Retired Col. Simcha Appelbaum died on Tuesday at the age of 99. A Holocaust survivor, he served as deputy commander of Armored Brigade 188 in the Yom Kippur War and was one of the founders of Kibbutz Netzer Sereni. His life, the article said, reflected both Jewish destruction in Europe and postwar revival in Israel.
Appelbaum was born in 1927 in the town of Malcz, in the Pruzhany district, now in Belarus, to a traditional Zionist family. In November 1941, he, his parents Jacob and Rachel, and his older sister Ella were deported to the Pruzhany ghetto. In May 1942 he joined a group of Jewish youths who fled to the forests to link up with Jewish partisans and Soviet forces. In November that year he risked his life by returning to the ghetto to get food and clothing, and later saw friends shot by Germans before escaping home.
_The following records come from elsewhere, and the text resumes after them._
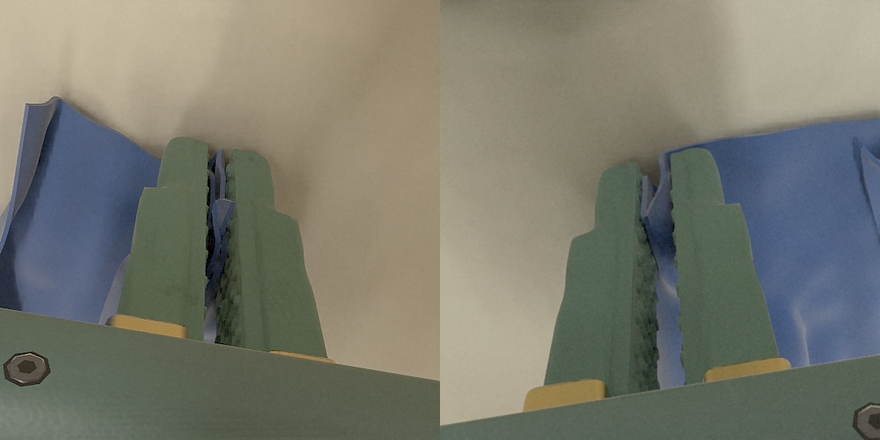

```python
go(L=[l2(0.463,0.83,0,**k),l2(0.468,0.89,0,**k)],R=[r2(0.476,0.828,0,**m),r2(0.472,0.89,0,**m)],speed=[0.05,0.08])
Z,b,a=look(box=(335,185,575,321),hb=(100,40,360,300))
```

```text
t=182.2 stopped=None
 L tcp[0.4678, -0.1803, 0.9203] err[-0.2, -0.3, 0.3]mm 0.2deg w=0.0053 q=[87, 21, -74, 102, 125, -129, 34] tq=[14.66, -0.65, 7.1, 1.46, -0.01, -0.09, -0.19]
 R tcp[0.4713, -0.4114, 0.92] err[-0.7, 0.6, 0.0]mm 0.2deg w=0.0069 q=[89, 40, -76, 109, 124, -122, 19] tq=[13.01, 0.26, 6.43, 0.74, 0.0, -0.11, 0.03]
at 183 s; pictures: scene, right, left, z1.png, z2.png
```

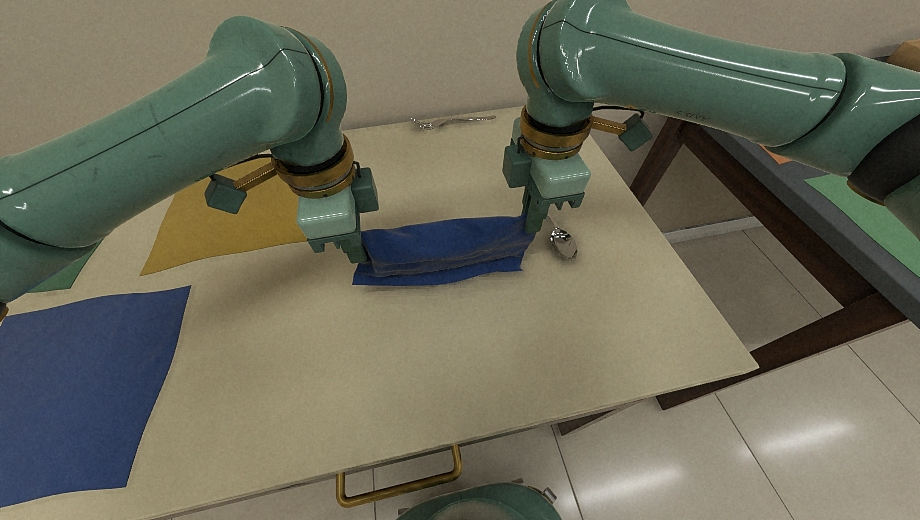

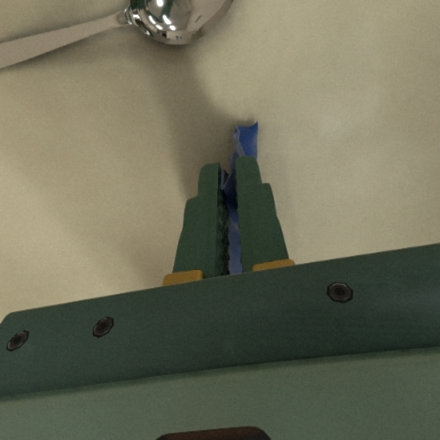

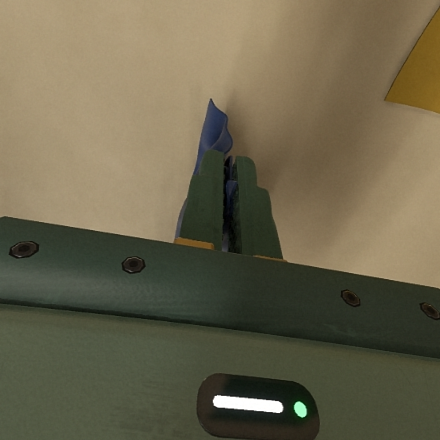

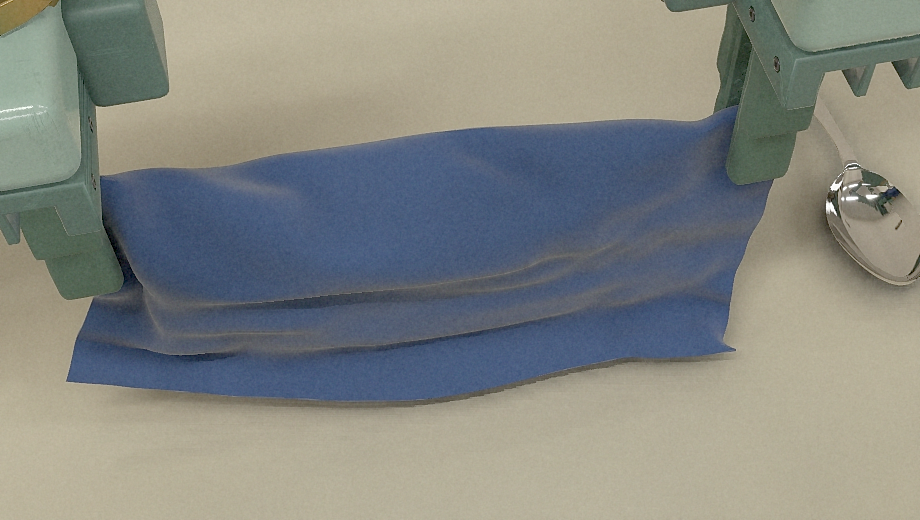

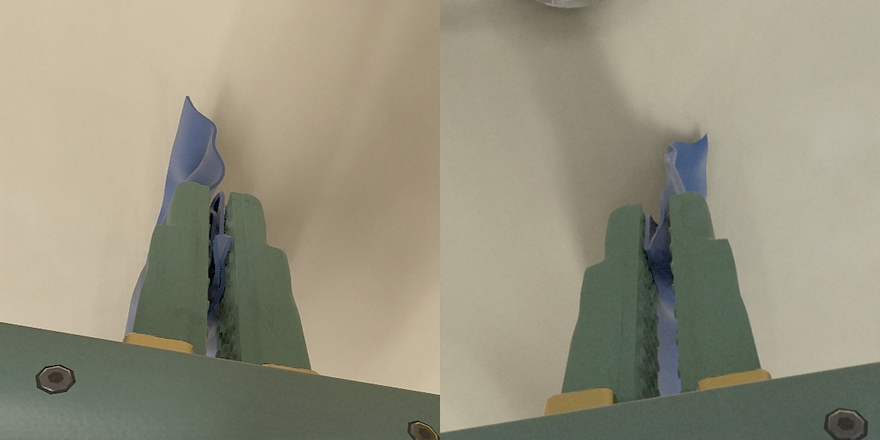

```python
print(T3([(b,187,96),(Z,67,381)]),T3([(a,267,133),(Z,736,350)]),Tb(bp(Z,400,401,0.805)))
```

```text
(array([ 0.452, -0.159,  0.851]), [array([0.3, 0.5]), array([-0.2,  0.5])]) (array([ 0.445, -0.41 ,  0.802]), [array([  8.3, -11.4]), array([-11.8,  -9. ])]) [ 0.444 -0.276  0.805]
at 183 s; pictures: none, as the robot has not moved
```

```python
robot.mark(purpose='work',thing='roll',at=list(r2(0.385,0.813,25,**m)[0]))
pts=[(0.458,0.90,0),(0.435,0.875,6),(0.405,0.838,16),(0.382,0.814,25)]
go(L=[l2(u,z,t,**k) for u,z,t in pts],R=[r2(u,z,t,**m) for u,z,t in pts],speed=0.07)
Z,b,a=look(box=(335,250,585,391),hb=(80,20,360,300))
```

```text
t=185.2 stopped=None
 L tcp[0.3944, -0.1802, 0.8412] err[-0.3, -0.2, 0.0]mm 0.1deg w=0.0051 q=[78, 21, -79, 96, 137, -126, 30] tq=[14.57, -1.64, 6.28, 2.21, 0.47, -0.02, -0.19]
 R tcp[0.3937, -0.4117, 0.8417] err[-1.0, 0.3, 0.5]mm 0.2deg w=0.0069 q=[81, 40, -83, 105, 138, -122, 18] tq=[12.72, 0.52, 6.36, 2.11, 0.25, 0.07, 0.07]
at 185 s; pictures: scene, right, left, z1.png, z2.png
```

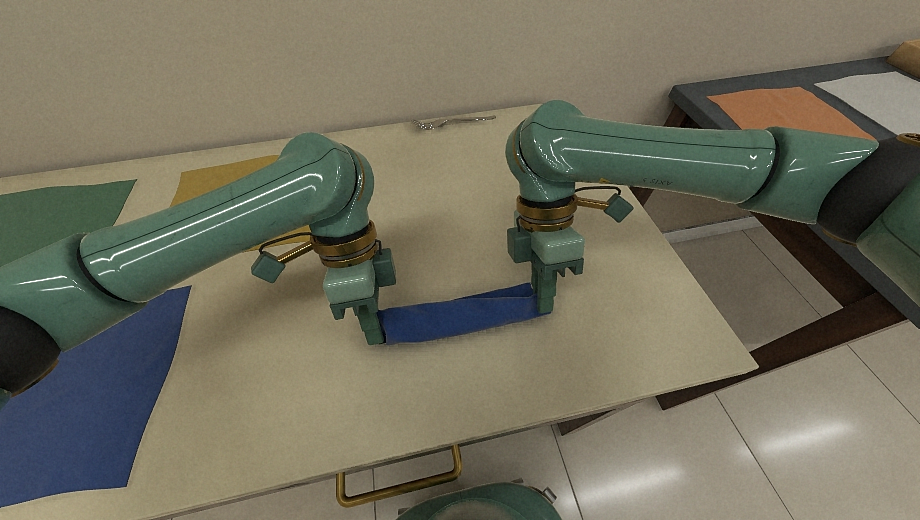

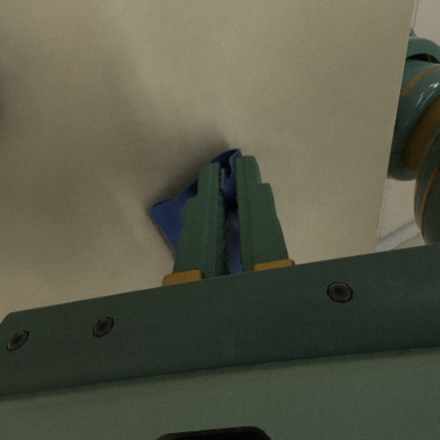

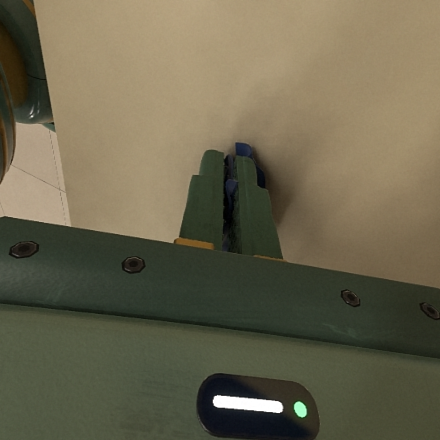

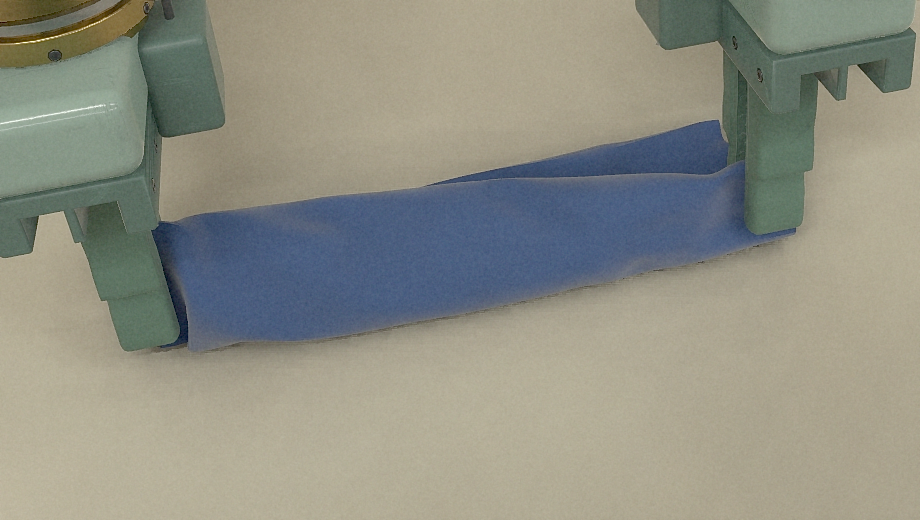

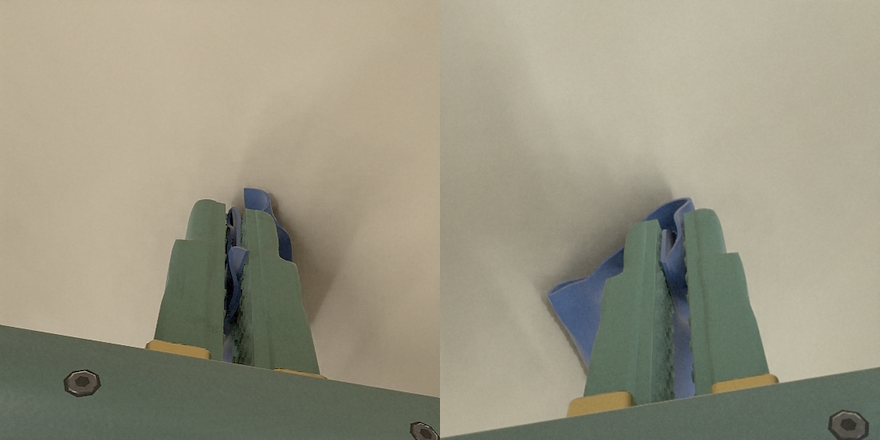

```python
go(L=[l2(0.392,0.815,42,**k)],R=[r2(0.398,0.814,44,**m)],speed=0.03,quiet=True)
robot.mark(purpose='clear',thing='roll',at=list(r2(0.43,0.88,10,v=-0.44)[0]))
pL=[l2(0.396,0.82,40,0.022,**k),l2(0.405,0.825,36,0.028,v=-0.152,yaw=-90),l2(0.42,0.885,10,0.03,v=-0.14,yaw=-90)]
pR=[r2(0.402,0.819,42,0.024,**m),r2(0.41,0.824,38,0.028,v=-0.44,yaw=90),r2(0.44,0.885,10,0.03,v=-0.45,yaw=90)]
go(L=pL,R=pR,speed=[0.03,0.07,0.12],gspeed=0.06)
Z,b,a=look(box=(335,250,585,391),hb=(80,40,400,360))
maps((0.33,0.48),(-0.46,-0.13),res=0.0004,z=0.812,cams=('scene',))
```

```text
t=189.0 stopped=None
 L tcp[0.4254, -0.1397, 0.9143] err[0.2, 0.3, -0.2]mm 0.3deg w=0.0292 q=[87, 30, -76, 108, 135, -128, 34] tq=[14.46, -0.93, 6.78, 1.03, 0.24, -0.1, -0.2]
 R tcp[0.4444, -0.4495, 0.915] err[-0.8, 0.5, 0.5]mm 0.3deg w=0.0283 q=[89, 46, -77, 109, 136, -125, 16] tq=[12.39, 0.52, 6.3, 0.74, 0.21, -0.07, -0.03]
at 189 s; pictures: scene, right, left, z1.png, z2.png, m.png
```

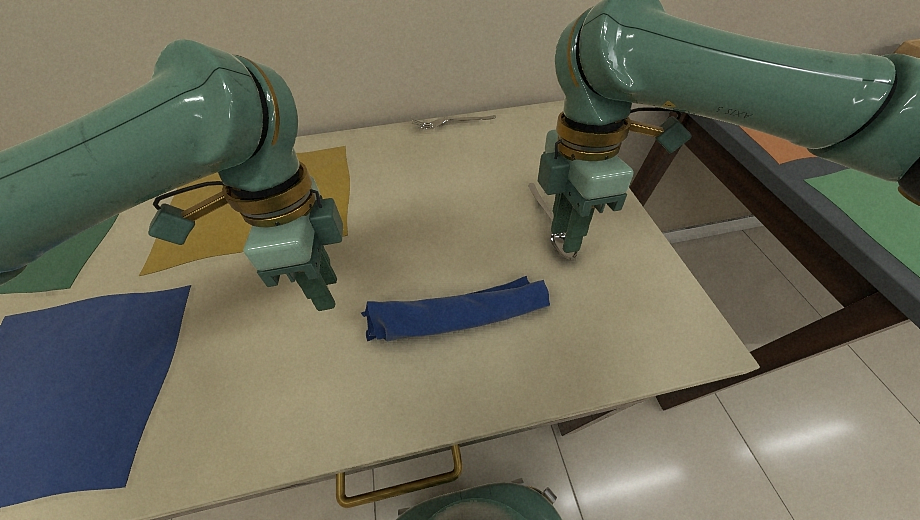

After the ghetto was liquidated in January 1943, his family was sent to Auschwitz-Birkenau, where his parents and sister were murdered.
To survive selection, Appelbaum pretended to be older, was assigned forced labor, and received prisoner number 78524. He worked carrying bricks for crematoria and the Gypsy camp, survived death marches, and was transferred through Auschwitz I, a Siemens plant, and other camps, including Buchenwald and Sachsenhausen after capture by the Gestapo in Czechoslovakia. On May 3, 1945, American forces liberated the remnants of the march. During one of the death marches he vowed that if he survived he would come to Palestine, build a settlement in memory of his family, and join the defense forces of the Yishuv.
He fulfilled that pledge quickly. After the war he joined the Buchenwald Kibbutz in Germany, reached Palestine aboard the immigrant ship Tel-Hai in March 1946, trained at Kibbutz Afikim, and took a Haganah commanders’ course. He fought in the southern and Negev fronts in the War of Independence, and on June 20, 1948, during the first truce and before Operation Danny, he and 16 comrades founded what became Netzer Sereni at Havat Shepon near Beit Yitzhak. He later rose to battalion commander in the Negev Brigade, returned to his kibbutz in early 1950, worked in senior local roles and in the Manufacturers Association, and went on to serve in later wars.
In October 1973, when asked to address young soldiers heading into battle, he said, “I am fighting! I am fighting like crazy, so that what happened to my generation will not happen to your generation, to your children.” He also helped establish the Latrun memorial for Armored Brigade 188 and spent decades speaking to youth groups in Poland, schools, and IDF bases about the Holocaust. He is survived by his wife Naomi, three children and nine grandchildren, all of whom served or serve in combat units.